Ещё больше опечалившись, Норранис сообщил, что потрясён столь страшной немощью одного из самых выдающихся эльфийских воинов, и что он, конечно, ошибался: эру Ланэйр нездоров, да и сильно.
Повисшее молчание мне не особо нравилось, но я его не понимала. Скосилась на Ланэйра — тот только плечами пожал, опуская глаза:
— Мне нечего сказать, Блодьювидд, — и положил на мои колени ещё орешек.
Мне тоже нечего было сказать. Лущил он эти орехи, как привык, чего все так смотрят? Задумалась, занервничала и на автомате потащила орех в рот.
Норранис быстро спросил:
— Богиня, можно ли поздравить эру Ланэйра с тем, что он является твоим консортом?
Нахмурилась и грубо ответила:
— Нет.
И зло посмотрела: какое право он имеет спрашивать, да ещё при всём кагале? Но совсем не ответить казалось ещё более грубым.
Ланэйр, которого, казалось, беседа никак не затронула, вдруг решил внести свою лепту и заговорил:
— Богиня, я не мог спросить об этом раньше. Ты была в беде, а я был твоим единственным защитником. Это было бы недостойно. Но сейчас спрашиваю: ты примешь моё гостеприимство? Клянусь, я не причиню тебе обиды и буду ухаживать, только если ты дашь на это позволение. Гостеприимство же я предлагаю в первую очередь, как твой искренний друг.
Молчание стало совсем уж гробовым.
Испытывая большую неловкость, всё-таки кивнула с благодарностью:
— Я приму. Спасибо, эру Ланэйр, — и потащила ещё орешек, надеясь, что пустой непонятный инцидент замнётся уже.

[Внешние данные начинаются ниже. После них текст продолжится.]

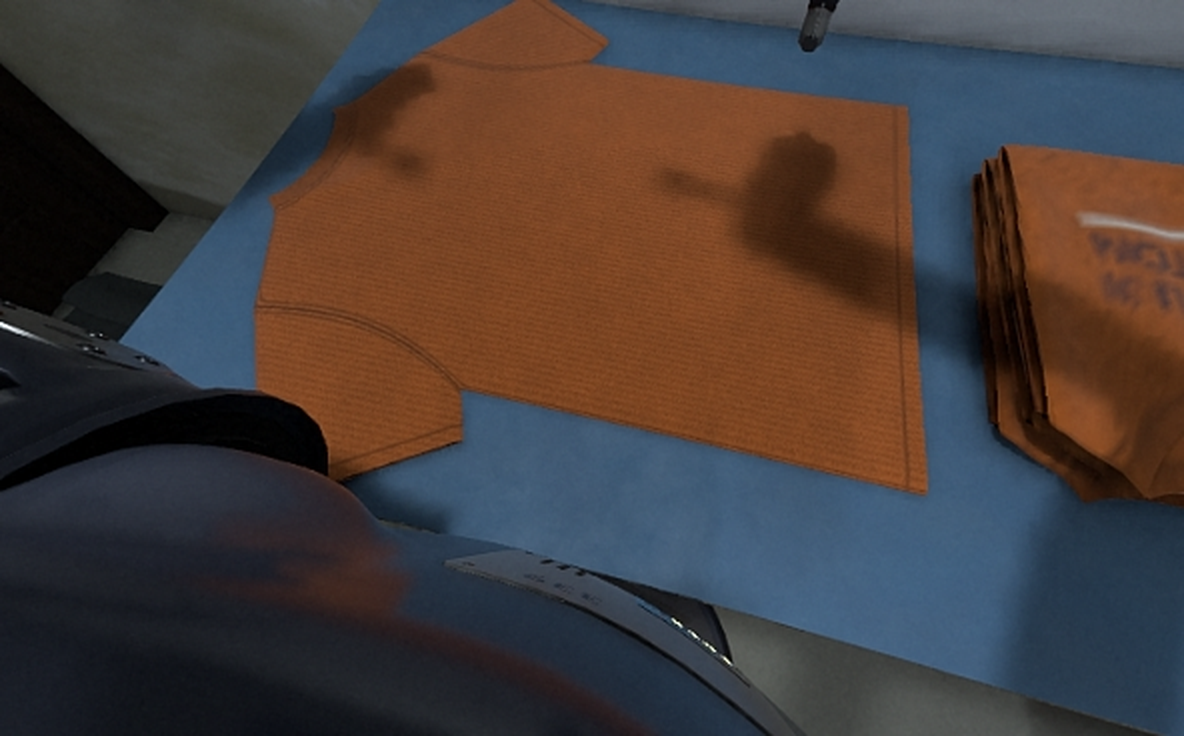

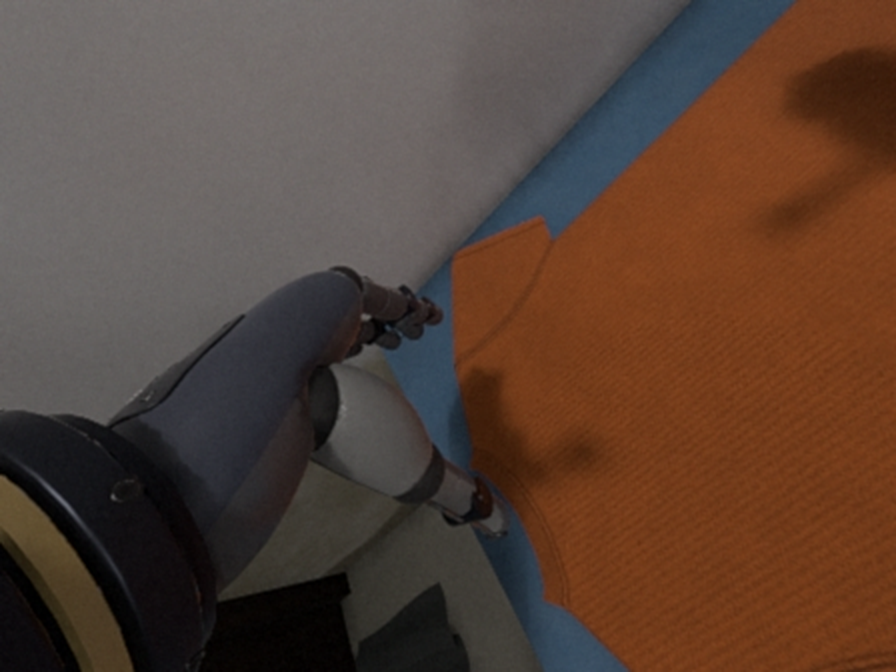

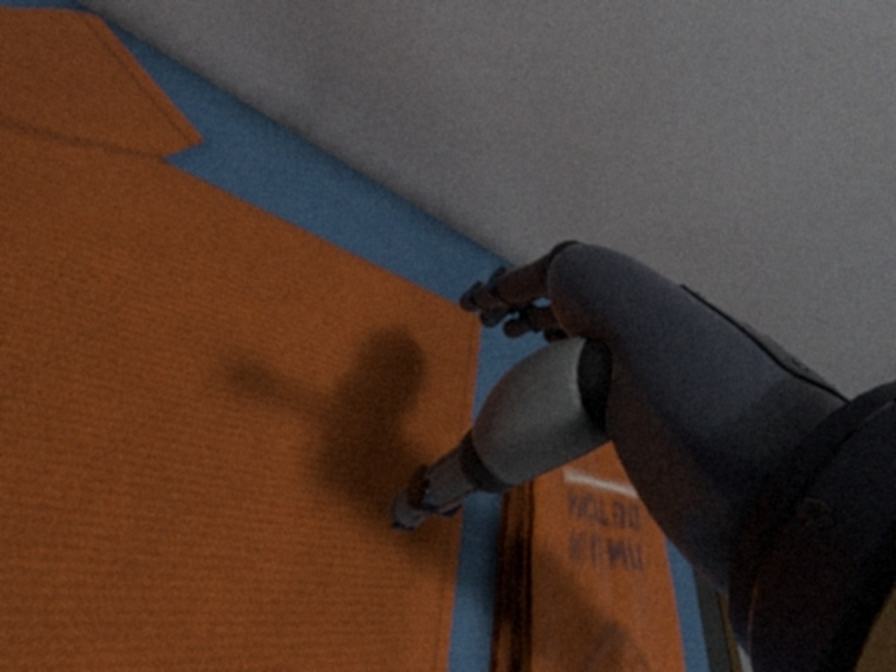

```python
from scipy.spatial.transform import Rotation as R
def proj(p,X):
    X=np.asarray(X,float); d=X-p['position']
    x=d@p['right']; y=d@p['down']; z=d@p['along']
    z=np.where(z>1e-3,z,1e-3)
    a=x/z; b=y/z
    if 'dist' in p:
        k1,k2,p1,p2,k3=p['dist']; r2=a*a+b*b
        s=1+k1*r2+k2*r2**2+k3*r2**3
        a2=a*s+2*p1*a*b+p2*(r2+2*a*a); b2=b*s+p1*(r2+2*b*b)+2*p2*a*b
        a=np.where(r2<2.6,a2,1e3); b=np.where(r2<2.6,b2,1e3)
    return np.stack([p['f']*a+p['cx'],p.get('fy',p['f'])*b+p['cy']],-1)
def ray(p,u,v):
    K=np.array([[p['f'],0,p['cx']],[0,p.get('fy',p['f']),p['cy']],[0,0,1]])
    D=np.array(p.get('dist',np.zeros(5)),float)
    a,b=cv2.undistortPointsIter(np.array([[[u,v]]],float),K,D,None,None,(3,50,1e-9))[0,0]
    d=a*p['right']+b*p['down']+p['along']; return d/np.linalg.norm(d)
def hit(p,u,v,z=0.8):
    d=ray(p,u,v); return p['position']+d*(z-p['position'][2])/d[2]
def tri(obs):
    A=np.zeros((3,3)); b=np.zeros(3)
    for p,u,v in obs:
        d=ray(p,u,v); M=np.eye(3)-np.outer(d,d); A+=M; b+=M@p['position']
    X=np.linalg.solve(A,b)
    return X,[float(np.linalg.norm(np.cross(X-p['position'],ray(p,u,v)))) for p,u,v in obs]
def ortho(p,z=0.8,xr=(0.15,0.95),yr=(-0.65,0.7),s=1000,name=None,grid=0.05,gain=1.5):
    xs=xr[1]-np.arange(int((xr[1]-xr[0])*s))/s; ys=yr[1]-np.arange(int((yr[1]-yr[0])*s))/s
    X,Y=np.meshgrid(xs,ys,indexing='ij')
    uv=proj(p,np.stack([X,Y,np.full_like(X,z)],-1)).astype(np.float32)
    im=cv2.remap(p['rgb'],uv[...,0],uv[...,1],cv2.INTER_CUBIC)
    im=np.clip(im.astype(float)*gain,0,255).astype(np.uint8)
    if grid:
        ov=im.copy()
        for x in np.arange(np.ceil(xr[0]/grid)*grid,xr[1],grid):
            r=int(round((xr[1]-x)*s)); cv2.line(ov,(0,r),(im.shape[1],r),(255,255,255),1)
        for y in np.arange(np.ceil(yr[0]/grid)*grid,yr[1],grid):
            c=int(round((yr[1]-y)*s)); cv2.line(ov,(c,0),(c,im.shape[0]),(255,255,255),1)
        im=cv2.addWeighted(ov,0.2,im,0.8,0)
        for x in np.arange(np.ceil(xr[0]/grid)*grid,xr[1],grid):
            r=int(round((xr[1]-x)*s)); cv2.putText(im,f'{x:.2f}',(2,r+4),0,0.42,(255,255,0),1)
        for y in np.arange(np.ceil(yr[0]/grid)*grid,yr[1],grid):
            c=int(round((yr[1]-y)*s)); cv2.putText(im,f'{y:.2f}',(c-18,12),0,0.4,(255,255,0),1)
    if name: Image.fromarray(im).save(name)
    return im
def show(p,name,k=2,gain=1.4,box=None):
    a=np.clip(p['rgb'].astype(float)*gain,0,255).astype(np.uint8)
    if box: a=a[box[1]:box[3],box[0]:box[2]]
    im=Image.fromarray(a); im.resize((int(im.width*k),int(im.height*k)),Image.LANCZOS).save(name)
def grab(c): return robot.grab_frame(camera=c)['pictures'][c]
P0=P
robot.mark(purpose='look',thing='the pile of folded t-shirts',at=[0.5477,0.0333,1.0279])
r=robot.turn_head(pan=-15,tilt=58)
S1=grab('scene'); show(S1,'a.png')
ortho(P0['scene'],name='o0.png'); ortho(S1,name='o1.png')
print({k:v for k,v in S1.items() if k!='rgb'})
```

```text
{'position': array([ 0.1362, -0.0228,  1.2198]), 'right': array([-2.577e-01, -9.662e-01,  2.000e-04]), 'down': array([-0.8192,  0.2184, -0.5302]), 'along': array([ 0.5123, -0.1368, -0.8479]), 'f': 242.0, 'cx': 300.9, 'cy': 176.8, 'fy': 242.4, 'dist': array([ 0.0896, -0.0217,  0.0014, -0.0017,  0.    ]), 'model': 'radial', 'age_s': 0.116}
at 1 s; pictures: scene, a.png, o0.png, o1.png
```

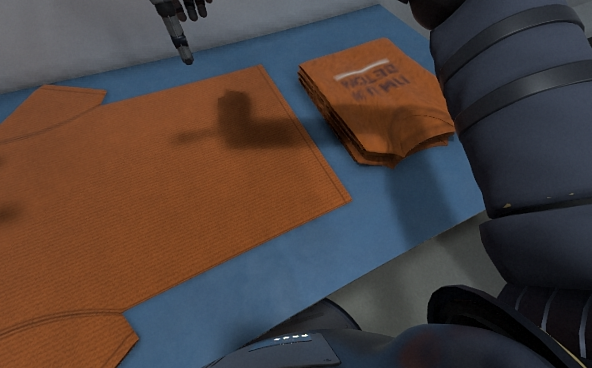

Он не замялся. Молчание, которое можно было нарезать кусками, прервал эру Норранис:
— Богиня, но… для тебя уже готовят покои в королевском дворце, человеческой женщине там будет удобнее. И эру Ланэйр не консорт…
Спокойно подтвердила:
— Не консорт.
— В таком случае, это нонсенс… не принято! — у него было лицо дипломата, которого на приёме пытаются накормить дохлыми лягушками.

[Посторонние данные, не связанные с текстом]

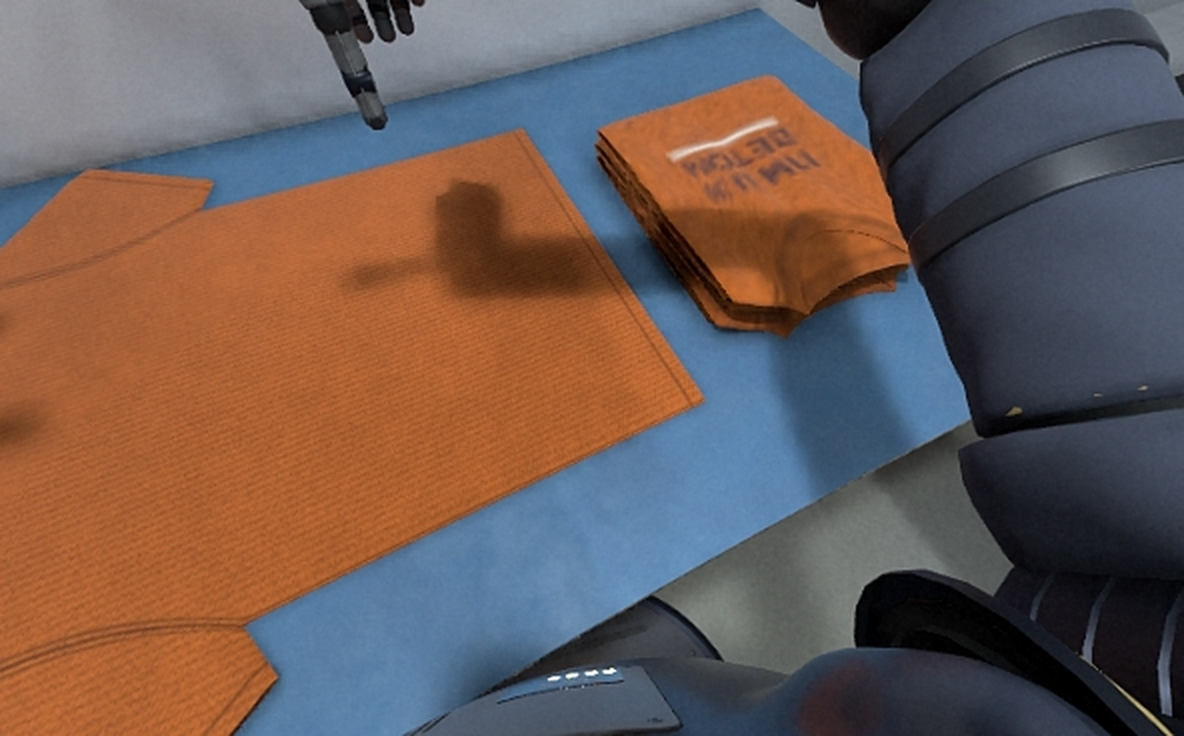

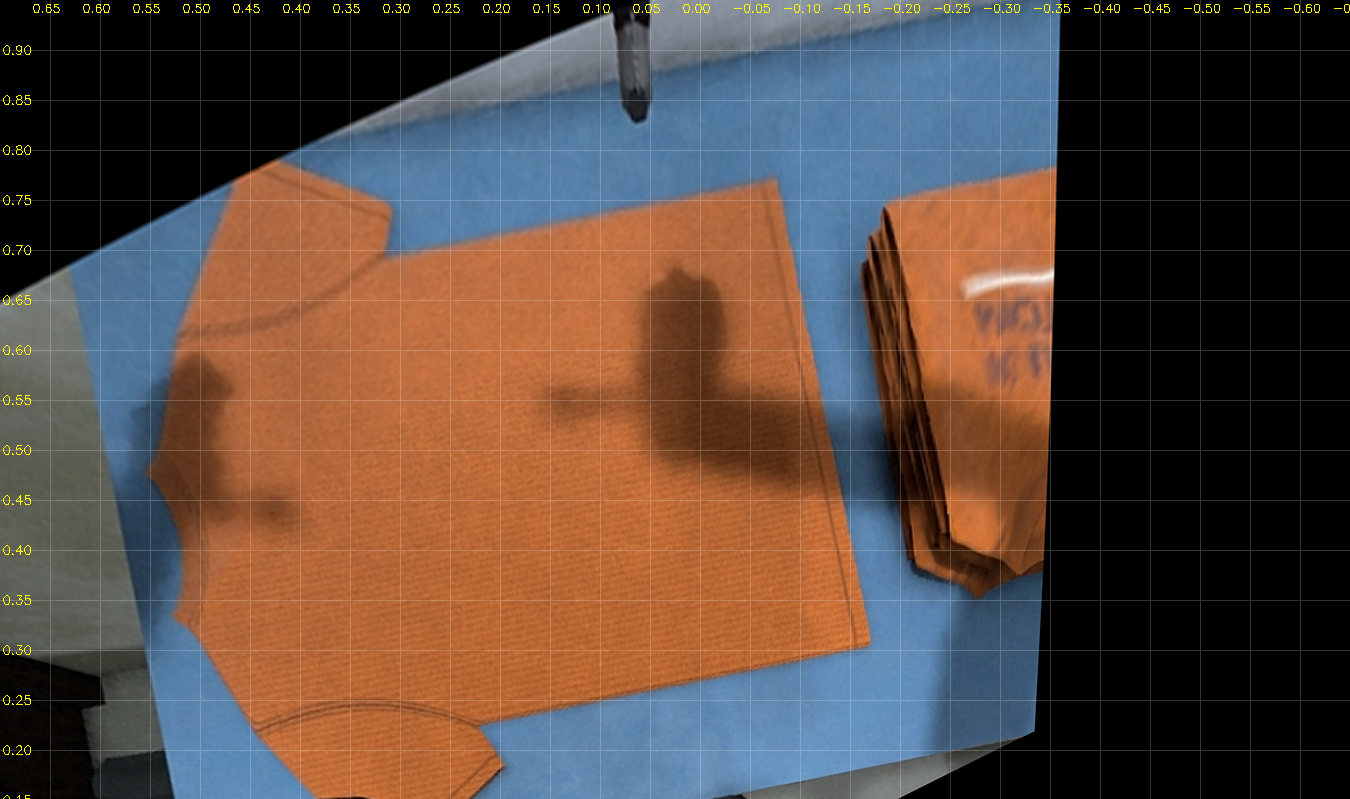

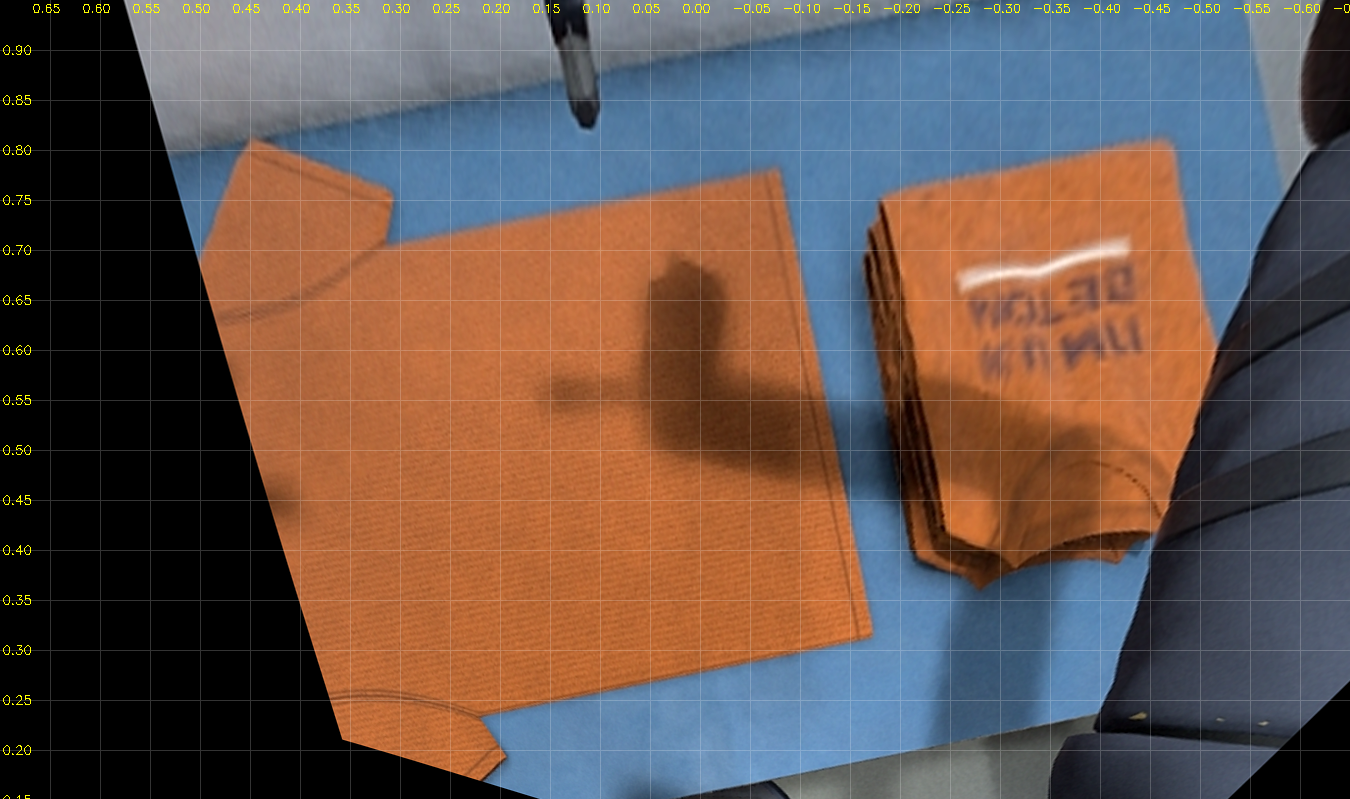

Легко отмахнулась (чорт, кажется настоечка таки действует!):
— Богине можно всё, не так ли? Я ведь свободна?
Хитрый поц изошёл на словесные выкрутасы, из которых, опять-таки, следовало, что если не консорт, то и нельзя. Надо оказать честь королю и поселиться во дворце.
Удивилась:
— Да ведь владыки Элронда там и самого сейчас нет? Я к нему в гости приду, когда он вернётся, и окажу всё возможное уважение, — и голову склонила, прижимая ладонь к сердцу (ох, как много я украла у Трандуила! Где-то он там…)
На дальнейшие увещевания не выдержала и бухнула со всем прямодушием:
— Эру Ланэйр не консорт и им не будет. Но только потому, что владыка Трандуил, вернувшись к следующему Самайну, испепелит любого, кто окажется на этом месте. А эру Ланэйра я слишком люблю, ценю и уважаю, и не желаю стать причиной его смерти.

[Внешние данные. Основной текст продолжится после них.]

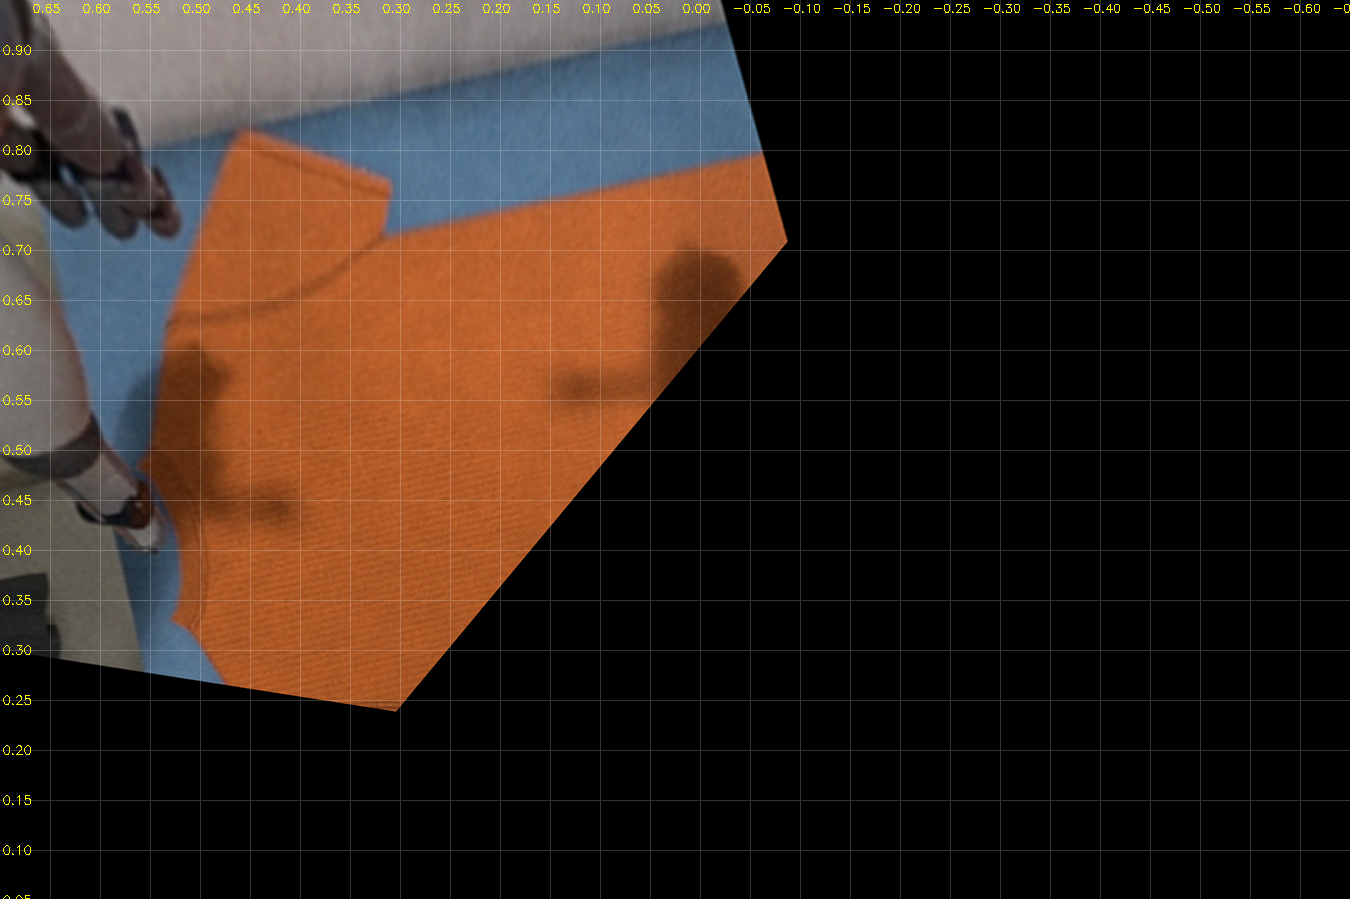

Старалась не смотреть на окружающих и особенно на Ланэйра, и как-то абстрагироваться от этой потрясённой тишины, но эру Норранис оказался очень устойчивым и продолжал дудеть в свою дуду, доказывая, что меня таки ждут во дворце, и что степень близости с Эру Ланэйром недостаточно велика, чтобы принять его гостеприимство.
Обомлела и изъяснилась уж совсем грубо, упомянув, что Ланэйр меня супом из орков кормил и кур для меня воровал, и что эту степень близости я нахожу достаточной, чтобы принять его предложение.
Уже слегка злясь, покосилась на Ланэйра, недоумевая, почему он молчит, и огорчилась его потрясённому лицу: похоже, он верил, что враньё насчёт того, что похлёбка была из варгов, ему удалось, и мучительно обдумывал, как бы оправдаться.
Пучина позора затягивала, и я начинала мечтать об том, чтобы провалиться уже куда-нибудь. Стесняясь, сказала, что хочу спать. И что, если эру Ланэйр не передумал, то договорённость в силе.
Спалось этой ночью чудесно — трепетно заботливый эру Норранис усыпил так, что спала без задних ног.